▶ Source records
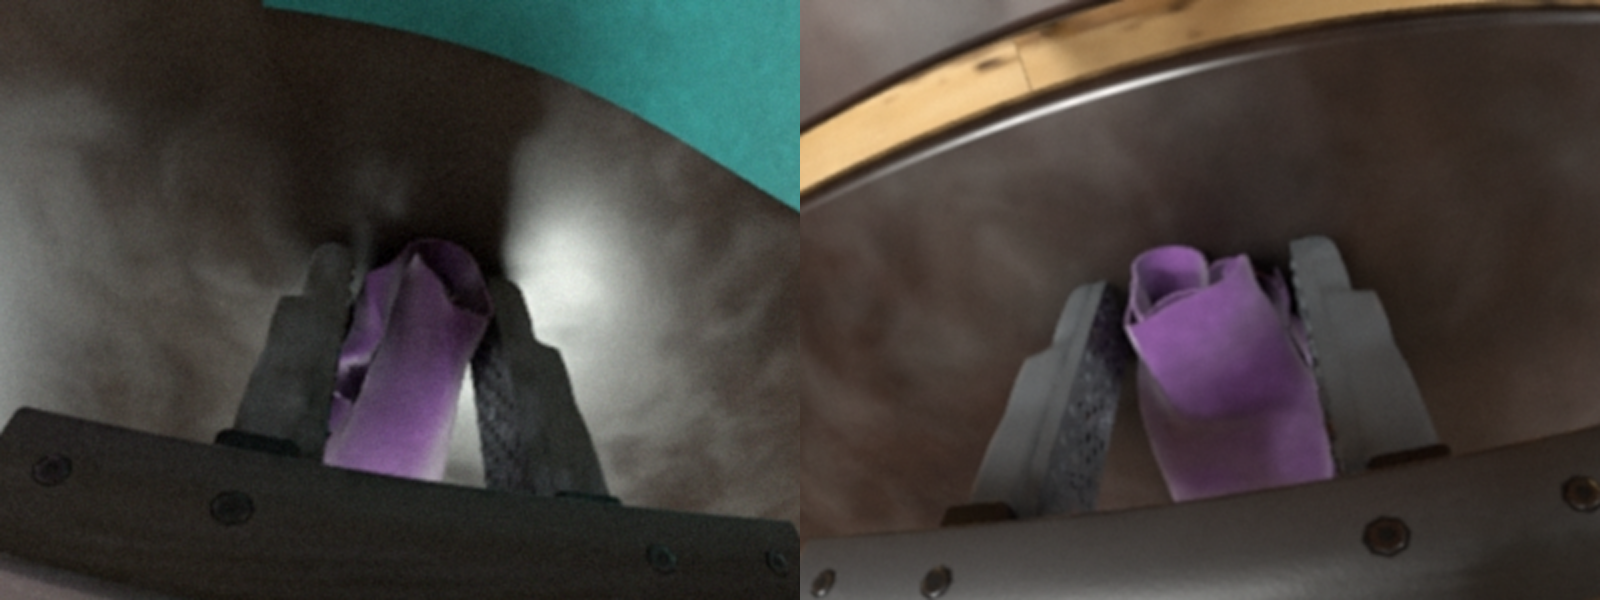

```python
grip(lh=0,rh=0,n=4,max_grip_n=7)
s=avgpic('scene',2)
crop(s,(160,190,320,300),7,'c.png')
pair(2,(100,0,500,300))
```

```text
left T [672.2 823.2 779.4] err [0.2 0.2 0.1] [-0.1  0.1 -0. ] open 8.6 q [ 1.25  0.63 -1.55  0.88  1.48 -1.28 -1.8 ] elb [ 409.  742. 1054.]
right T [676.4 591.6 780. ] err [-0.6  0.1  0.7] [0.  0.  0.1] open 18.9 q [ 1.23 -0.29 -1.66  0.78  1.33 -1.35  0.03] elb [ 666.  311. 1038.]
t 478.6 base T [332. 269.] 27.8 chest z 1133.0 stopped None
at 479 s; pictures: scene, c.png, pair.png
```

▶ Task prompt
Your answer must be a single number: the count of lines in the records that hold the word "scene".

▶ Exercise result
2